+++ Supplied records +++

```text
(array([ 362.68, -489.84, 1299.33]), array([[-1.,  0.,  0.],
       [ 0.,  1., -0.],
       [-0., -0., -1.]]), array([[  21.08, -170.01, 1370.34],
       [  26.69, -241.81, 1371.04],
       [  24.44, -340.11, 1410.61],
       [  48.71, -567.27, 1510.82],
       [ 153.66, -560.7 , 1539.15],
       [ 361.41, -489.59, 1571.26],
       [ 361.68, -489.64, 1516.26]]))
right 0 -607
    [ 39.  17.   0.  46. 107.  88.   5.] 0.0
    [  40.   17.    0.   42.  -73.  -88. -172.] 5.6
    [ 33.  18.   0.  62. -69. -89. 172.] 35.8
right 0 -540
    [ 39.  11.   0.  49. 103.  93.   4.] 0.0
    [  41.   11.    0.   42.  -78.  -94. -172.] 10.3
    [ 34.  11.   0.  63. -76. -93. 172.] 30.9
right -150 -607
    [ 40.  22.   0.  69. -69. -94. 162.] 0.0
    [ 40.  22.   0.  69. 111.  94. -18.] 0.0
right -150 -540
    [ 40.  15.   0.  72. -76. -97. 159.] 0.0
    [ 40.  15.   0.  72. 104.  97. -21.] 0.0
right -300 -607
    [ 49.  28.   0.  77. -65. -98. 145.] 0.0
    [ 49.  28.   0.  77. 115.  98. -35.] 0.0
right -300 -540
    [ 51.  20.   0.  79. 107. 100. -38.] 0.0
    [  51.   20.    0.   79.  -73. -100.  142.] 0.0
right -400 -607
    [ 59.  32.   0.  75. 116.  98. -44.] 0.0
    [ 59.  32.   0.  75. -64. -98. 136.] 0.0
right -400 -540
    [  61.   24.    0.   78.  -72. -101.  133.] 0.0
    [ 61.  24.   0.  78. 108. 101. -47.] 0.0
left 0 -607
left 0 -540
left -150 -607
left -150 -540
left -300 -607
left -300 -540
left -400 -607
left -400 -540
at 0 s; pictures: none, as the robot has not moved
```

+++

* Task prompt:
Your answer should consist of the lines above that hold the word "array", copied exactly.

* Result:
(array([ 362.68, -489.84, 1299.33]), array([[-1.,  0.,  0.],
       [-0., -0., -1.]]), array([[  21.08, -170.01, 1370.34],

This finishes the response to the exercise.